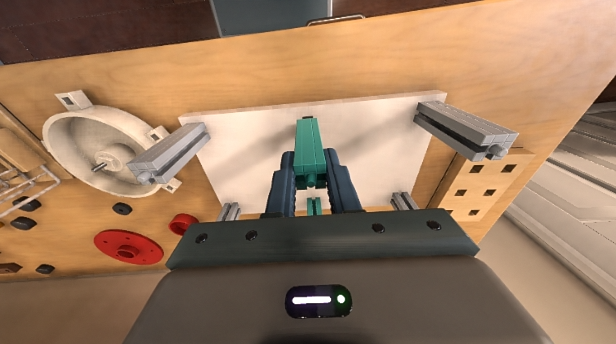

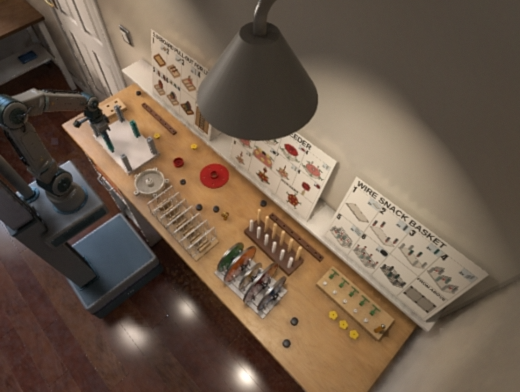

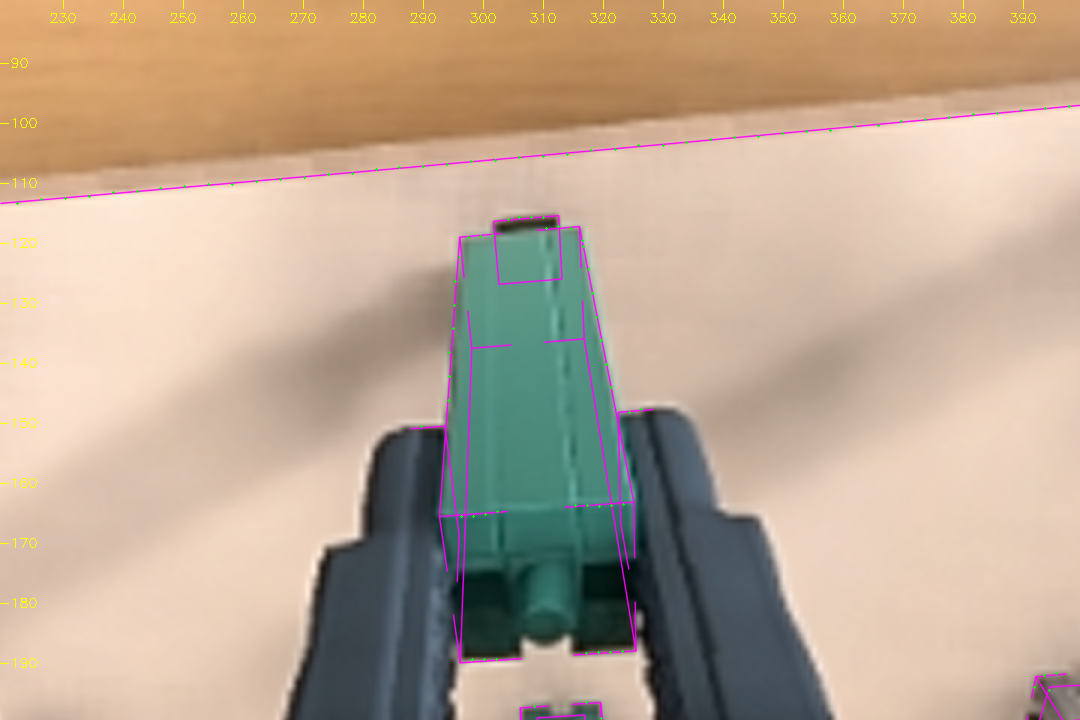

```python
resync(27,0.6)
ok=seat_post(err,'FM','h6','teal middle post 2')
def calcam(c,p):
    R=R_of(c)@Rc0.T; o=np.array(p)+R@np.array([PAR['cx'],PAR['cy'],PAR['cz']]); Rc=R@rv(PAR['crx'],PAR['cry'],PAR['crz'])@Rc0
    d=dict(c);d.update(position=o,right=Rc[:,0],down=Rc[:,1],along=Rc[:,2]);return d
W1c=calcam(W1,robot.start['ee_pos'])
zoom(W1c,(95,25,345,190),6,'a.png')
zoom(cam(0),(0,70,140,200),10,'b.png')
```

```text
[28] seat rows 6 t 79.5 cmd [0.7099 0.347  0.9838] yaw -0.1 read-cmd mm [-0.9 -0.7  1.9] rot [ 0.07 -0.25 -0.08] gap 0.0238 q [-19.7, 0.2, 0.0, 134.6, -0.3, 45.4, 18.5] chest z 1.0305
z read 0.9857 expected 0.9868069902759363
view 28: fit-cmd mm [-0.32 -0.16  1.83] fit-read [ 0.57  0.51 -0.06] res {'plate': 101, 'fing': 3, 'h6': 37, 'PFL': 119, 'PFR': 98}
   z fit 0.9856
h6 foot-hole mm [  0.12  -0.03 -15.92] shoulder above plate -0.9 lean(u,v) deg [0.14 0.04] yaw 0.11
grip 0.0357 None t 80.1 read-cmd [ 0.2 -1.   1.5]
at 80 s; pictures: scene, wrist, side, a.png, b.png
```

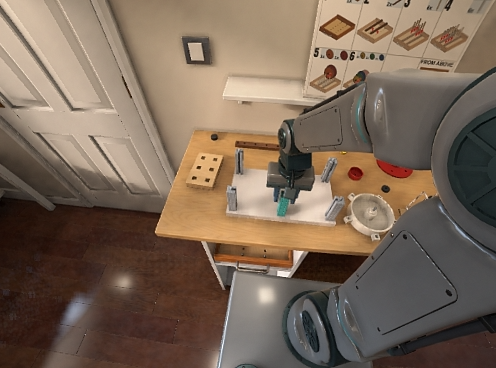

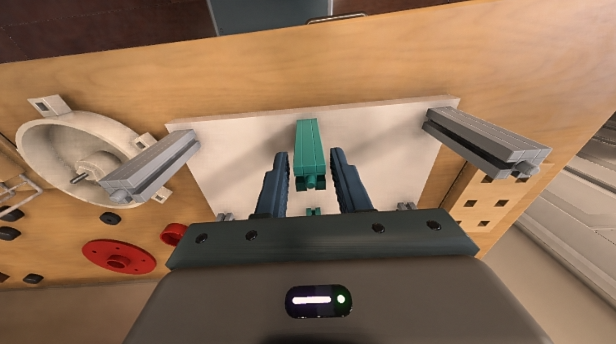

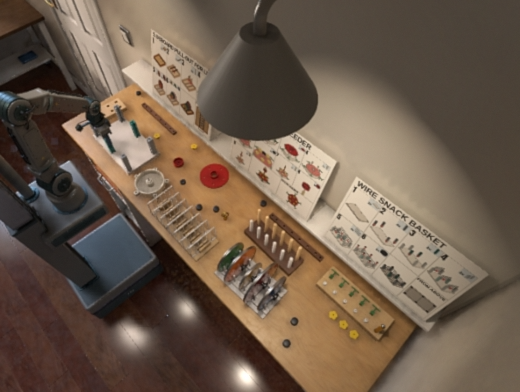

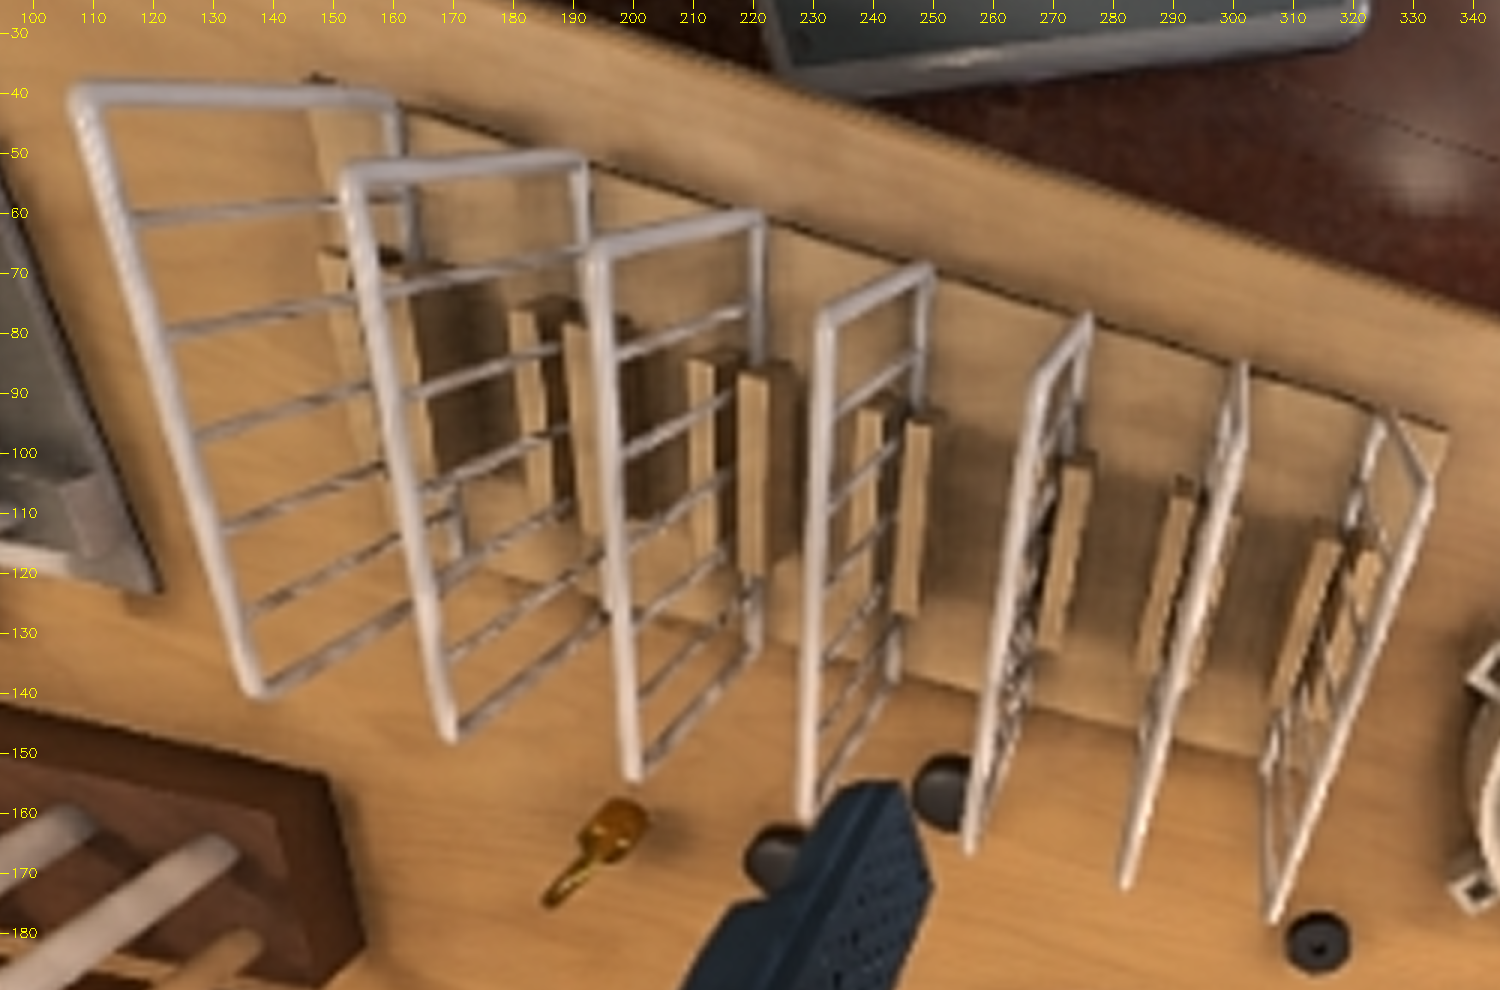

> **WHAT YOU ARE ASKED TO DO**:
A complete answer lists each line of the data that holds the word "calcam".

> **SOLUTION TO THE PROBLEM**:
def calcam(c,p):
W1c=calcam(W1,robot.start['ee_pos'])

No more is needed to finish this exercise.